You're correct, but that wasn't exactly the broader stroke of my point.  I
suppose I need to clarify.  Math has been used merely as a
signifier/metaphor for "real" events (although it is truly nothing but
itself and it's own internal logic), much like the aformentioned lion's
roar, jingle, etc; the sign is the formula->signified (gravitational
effects, flocking behavior, Intel's products, etc.  But a system of signs
(+-*/=, a^2+b^2=c^2, etc) used in complexity to represent a multitude of
signifieds is, by Saussure's definition, language.  So while the variable a
or the formula for velocity is simply a signifier, the collection of
formulas used to describe the astronomical systems, chemical behavior and
fluid dynamics describe a world.  Music can be used individually or
culturally in the same way, constructed in a manner that needs only to have
it's own logic.  If one constructs a system of signs that are musical in
nature, then I think it can still qualify as language (if used as such).

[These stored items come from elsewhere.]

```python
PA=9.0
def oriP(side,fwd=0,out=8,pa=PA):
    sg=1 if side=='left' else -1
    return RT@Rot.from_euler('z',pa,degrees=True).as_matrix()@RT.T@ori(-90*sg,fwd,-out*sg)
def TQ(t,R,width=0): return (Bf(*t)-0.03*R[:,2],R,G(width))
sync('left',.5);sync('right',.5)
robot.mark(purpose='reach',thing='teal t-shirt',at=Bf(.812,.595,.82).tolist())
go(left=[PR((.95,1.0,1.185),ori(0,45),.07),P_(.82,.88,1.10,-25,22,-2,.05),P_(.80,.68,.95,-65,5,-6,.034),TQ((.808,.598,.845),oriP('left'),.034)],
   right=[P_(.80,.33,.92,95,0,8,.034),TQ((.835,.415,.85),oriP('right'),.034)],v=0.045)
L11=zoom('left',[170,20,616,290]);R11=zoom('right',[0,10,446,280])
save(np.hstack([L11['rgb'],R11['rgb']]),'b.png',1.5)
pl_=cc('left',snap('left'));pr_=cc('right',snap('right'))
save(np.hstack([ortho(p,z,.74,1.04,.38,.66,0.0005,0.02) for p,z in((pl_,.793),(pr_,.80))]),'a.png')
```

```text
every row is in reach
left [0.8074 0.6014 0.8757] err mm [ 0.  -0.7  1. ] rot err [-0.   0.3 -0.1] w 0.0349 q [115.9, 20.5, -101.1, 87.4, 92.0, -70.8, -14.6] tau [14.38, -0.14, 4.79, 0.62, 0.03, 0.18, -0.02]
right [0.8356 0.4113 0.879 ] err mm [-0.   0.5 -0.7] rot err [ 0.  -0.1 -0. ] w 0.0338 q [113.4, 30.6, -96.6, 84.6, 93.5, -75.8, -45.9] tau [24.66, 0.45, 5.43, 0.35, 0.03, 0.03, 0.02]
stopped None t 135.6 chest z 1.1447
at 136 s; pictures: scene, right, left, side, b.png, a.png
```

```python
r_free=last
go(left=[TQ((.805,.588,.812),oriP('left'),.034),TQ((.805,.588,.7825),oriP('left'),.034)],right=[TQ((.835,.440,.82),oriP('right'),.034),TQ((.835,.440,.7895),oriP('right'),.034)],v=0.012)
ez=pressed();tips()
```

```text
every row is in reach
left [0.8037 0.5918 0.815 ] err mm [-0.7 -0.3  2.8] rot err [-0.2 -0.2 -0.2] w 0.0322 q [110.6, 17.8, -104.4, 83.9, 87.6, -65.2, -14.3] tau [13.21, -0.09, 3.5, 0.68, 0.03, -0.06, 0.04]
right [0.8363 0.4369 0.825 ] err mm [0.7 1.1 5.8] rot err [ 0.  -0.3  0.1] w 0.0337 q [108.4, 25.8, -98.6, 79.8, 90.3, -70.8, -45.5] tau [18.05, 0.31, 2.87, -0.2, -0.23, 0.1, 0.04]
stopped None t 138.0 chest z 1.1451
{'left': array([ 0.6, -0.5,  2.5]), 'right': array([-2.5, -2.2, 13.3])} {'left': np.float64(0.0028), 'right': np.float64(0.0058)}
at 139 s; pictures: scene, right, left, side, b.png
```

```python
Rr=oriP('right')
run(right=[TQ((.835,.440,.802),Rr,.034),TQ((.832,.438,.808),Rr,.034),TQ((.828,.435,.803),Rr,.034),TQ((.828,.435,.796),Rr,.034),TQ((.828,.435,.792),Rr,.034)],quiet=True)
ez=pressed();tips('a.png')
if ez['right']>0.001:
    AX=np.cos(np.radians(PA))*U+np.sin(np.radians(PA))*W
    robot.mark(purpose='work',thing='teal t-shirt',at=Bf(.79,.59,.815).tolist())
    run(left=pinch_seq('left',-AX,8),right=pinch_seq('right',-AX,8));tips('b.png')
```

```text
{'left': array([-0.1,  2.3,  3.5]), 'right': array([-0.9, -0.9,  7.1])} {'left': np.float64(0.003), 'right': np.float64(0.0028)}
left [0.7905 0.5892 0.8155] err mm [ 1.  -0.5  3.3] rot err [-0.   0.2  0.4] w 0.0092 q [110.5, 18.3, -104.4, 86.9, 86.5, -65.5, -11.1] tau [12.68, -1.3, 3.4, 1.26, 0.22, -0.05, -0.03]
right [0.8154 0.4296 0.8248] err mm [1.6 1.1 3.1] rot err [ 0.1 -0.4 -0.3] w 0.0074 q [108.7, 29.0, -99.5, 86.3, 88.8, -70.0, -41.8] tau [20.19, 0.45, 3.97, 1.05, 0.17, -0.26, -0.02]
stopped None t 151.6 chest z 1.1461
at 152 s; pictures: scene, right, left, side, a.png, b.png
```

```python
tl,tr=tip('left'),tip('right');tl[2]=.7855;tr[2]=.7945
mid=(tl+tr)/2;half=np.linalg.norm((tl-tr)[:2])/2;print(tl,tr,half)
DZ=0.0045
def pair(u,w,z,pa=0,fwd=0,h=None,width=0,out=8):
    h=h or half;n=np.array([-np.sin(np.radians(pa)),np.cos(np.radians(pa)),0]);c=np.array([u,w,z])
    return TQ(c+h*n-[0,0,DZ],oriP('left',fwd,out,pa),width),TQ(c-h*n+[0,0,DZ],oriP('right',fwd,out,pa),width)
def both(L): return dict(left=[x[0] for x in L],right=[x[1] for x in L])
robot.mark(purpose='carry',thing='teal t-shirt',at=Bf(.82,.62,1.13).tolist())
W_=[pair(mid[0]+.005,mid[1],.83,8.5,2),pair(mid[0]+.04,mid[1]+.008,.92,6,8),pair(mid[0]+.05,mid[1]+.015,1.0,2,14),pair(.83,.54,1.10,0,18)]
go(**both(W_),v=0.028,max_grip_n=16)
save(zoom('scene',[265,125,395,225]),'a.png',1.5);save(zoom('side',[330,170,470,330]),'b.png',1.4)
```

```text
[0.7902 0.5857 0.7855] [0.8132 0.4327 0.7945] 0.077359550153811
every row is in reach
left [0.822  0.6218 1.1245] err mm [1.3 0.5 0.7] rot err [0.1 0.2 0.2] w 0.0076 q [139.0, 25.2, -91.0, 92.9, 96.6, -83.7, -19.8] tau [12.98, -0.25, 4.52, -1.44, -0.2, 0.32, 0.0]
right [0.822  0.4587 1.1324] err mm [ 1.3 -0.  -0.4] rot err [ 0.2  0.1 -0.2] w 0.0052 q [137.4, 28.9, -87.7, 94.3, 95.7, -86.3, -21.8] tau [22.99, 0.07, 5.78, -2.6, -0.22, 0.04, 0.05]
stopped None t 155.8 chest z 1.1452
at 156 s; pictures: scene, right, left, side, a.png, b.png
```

Perhaps the problem is, what is music's signified?  In some music, sound is
the signified, but in much of music, music is signified.  Prokofiev's "Peter
and the Wolf" is a simple example.  He constructs the signs (cat, bird,
duck, wolf, hunters) as music and then uses them to construct a story.  The
story can be "read" not only because of the signs constructed by the
composer, but also because of the conventions that have been created
culturally to describe dramatic intent.  The introduction of folk music into
classical composition, could be considered a sentence or statement about the
class stratification that was present even in music.  Hip hop is often
referencing itself or pop culture, using sound signs to create a language of
sound, which then re-presents itself, which interestingly enough, creates
it's own internal musical discourse (both verbal and nonverbal).  This would
be in direct conflict with how someone like Schaeffer conceived of using
sampling, with the attempt at eliminating the signifier (which is a weird
concept when you think about it, trying to get people to treate sound as
disembodied).  Perhaps that will be possible when and if Marianne Amacher
gets her wish, creating speakers the size of atoms that invade every pore of
our beings, truly destroying the concept of sound source.  At any rate, it
is *possible* for music to be language, and I think at least on broader,
cultural levels, music becomes highly developed language as discourse.  In
some ways the names of the genres of music themselves give chapter titles to
the book being written...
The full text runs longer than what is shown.